Comment les voix de quelques milliers de Bruxellois francophones bloquent la formation d’un gouvernement
La formation d’un gouvernement à Bruxelles s’annonce épique. En raison des cures d’opposition des uns et des autres, du côté francophone, mais aussi de la difficulté à trouver une majorité compatible côté flamand. Car là-bas, c’est Groen et son plan Good Move qui l’emportent, grâce à des voix… francophones.
Les réformes de l’État ont toutes reposé sur un même principe : la protection des minorités linguistiques. Or c’est ce même principe qui explique, en partie, aujourd’hui, les difficultés à former un gouvernement dans la capitale. En plus de la formation d’une majorité du côté francophone, que le PS, Ecolo et DéFI ont pour le moment rejeté, il faut trouver une majorité du côté néerlandophone.

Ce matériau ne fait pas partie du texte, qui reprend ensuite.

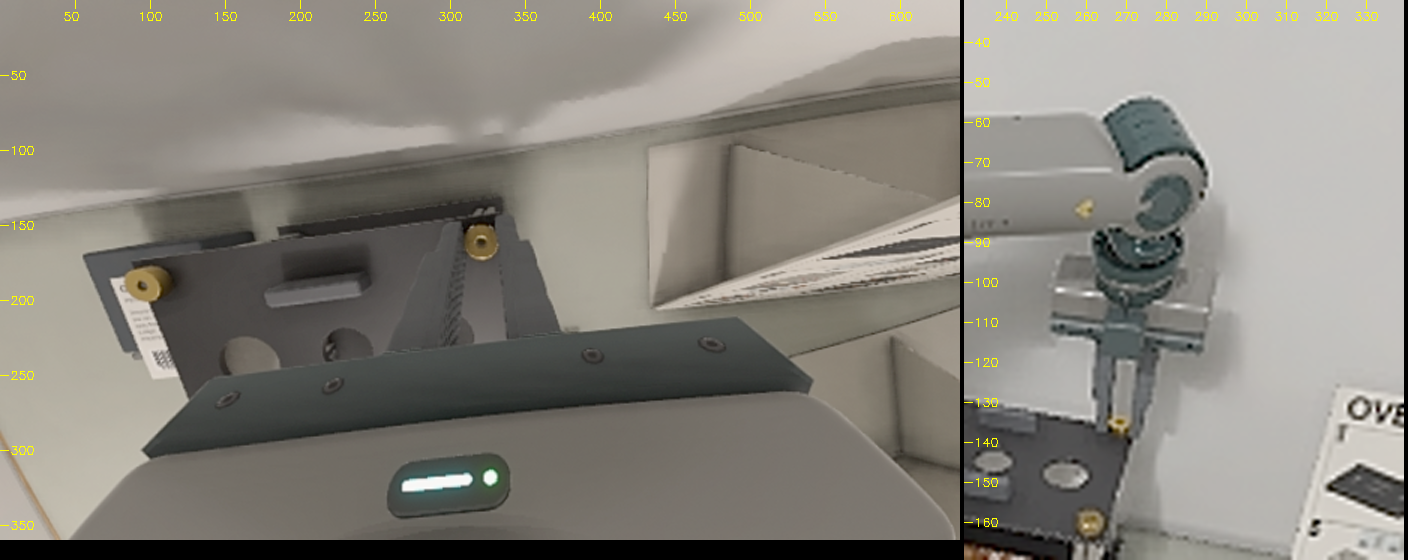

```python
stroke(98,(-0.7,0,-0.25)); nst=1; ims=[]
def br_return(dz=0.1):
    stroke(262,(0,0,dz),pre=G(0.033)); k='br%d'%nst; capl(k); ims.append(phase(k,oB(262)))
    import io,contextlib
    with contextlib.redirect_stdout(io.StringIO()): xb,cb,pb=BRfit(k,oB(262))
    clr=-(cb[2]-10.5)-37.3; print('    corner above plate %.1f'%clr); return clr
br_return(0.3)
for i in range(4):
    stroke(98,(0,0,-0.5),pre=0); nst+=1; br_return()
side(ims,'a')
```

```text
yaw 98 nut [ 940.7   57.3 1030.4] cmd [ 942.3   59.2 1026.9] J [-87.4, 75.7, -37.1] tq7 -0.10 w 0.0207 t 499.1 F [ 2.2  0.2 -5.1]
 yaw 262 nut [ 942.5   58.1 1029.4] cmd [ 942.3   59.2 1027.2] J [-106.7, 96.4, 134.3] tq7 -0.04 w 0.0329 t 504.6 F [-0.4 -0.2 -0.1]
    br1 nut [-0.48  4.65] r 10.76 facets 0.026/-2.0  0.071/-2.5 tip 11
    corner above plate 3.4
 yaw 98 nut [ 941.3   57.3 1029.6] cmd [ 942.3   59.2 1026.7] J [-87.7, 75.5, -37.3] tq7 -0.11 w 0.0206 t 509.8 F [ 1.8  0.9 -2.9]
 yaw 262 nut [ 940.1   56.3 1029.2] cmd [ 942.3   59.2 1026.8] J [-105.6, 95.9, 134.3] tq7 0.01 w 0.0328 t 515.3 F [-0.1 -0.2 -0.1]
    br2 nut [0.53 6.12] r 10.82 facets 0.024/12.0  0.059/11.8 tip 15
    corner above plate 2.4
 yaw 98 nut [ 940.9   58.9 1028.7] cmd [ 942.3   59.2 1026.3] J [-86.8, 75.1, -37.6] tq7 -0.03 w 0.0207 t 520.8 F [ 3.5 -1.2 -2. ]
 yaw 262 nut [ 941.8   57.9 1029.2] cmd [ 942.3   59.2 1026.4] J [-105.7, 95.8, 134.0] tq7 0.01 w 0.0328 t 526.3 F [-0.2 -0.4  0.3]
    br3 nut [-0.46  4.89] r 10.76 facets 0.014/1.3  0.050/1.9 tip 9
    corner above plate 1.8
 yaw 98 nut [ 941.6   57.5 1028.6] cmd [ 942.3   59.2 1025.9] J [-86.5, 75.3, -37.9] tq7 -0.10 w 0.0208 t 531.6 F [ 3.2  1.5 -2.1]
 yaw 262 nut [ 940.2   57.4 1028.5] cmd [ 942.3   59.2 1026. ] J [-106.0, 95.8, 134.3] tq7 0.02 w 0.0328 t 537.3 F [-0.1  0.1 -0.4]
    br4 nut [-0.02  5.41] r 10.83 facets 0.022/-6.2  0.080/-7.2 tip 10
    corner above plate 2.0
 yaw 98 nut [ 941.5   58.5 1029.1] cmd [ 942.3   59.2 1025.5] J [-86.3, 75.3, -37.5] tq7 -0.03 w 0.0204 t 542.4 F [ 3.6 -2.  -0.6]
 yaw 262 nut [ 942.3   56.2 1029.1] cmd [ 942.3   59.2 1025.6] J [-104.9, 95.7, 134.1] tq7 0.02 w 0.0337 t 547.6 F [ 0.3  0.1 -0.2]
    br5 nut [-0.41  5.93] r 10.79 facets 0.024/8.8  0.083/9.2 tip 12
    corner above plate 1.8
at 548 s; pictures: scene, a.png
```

Depuis hier, le MR et Les Engagés ont décidé de négocier en binôme. Convaincre le PS ne sera déjà pas simple. Mais ce n’est pas une tâche impossible. On le lit déjà entre les lignes de barons de la fédération socialiste à Bruxelles, Ahmed Laaouej et Karine Lalieux. On l’entend également en coulisses. Par contre, s’accorder avec la majorité flamande de Bruxelles parait être d’un tout autre tonneau.
Groen a la main
Car du côté néerlandophone, deux surprises dans ce scrutin : la première place de Groen (4 sièges) et la grosse performance de la “Team Ahidar”, de l’ancien socialiste flamand Fouad Ahidar, qui récolte 3 sièges. Les Verts flamands, qui ont donc la main pour former un gouvernement, côté néerlandophone, ont fait du maintien de Good move une priorité absolue. “J’en ai reçu le mandat auprès des électeurs”, a expliqué la ministre sortante de la Mobilité, Elke Van den Brandt, sur LN24.

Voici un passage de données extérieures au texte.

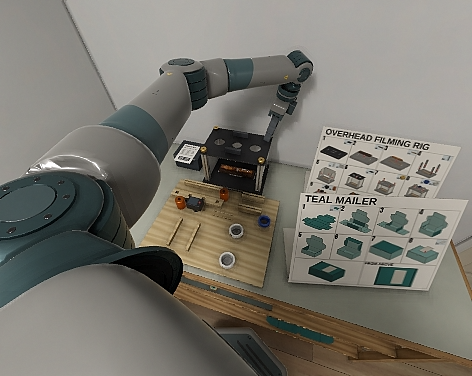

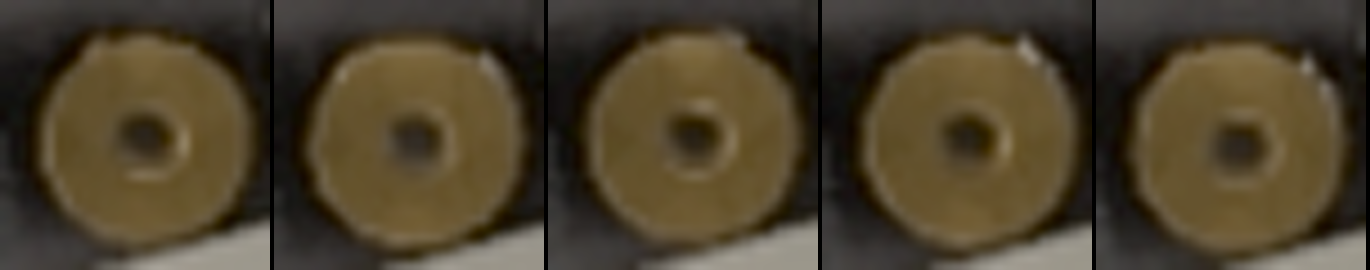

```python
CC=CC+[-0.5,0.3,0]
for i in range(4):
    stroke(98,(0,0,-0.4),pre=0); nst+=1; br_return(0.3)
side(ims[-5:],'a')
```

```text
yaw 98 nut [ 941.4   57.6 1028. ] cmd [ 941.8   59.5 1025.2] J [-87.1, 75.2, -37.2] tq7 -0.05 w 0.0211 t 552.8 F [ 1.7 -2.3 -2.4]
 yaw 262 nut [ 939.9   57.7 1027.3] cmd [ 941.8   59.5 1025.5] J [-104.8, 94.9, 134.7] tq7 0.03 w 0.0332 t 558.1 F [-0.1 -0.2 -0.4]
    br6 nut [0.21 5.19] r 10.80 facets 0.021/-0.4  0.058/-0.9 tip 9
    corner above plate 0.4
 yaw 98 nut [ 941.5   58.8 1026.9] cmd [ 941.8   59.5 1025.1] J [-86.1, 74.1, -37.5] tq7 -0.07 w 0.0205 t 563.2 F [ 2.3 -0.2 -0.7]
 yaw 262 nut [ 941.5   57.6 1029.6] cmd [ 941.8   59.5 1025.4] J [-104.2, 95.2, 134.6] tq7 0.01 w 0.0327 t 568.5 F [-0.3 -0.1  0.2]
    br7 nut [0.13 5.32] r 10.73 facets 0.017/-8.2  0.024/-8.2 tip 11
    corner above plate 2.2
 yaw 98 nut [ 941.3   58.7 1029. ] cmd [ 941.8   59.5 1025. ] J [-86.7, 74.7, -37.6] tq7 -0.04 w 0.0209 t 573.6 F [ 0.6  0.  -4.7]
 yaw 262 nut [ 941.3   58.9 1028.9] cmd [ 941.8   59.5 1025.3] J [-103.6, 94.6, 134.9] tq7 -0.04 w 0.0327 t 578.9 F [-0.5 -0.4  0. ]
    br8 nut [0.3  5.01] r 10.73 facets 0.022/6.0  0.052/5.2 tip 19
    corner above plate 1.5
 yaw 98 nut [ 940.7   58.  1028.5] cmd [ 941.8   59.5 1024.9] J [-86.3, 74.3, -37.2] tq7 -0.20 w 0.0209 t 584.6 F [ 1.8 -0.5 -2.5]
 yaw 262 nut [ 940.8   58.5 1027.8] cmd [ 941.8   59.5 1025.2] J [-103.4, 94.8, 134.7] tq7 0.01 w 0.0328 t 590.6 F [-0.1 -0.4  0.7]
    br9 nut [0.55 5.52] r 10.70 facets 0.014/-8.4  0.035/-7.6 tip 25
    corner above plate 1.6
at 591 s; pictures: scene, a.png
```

David Leisterh, qui mène les discussions pour les libéraux à Bruxelles, du côté francophone, a déclaré tout l’inverse. Un propos appuyé par son président de parti Georges-Louis Bouchez, sur la VRT : “La suppression de Good Move est l’une de nos priorités”.
L’autre, “c’est la fin du communautarisme à Bruxelles”, a ajouté le président libéral. Là où Fouad Ahidar estime, sur BX1, qu’il est “difficile de séparer l’État de la pratique religieuse“. C’est cocasse, car l’une de ces deux formations est indispensable à Bruxelles, si l’on veut exclure les deux extrêmes, le Pvda (1 siège) et le Vlaams Belang (1 siège).
Ces voix francophones qui ont pesé
Caroline Sagesser, chercheuse au Crisp, se dit “fascinée par le fonctionnement des institutions bruxelloises”, dans un post sur LinkedIn. Car le 9 juin, il y a eu 15% d’électeurs néerlandophones en plus que lors des élections de 2019, soit 10.383 personnes.
Les Flamands ont envahi Bruxelles ces 5 dernières années ? Pas du tout : la réponse se trouve du côté francophone. Pas mal d’entre eux ont compris qu’ils pouvaient peser davantage en votant côté néerlandophone, une possibilité que leur offre le vote informatique. Résultat : Groen a fait une progression de 3.920 voix par rapport à 2019 et la liste de Fouad Ahidar a engrangé 13.242 voix, dont de nombreuses voix francophones.
“Il n’est pas interdit de penser que ce mécanisme institutionnel de séparation des listes et des groupes linguistiques au Parlement bruxellois, conçu avec l’objectif légitime de garantir les droits de la minorité flamande de Bruxelles, a cette fois montré ses limites”, conclut l’experte.
Ou comment quelques milliers de voix bloquent les institutions bruxelloises et plus d’1 million de Bruxellois.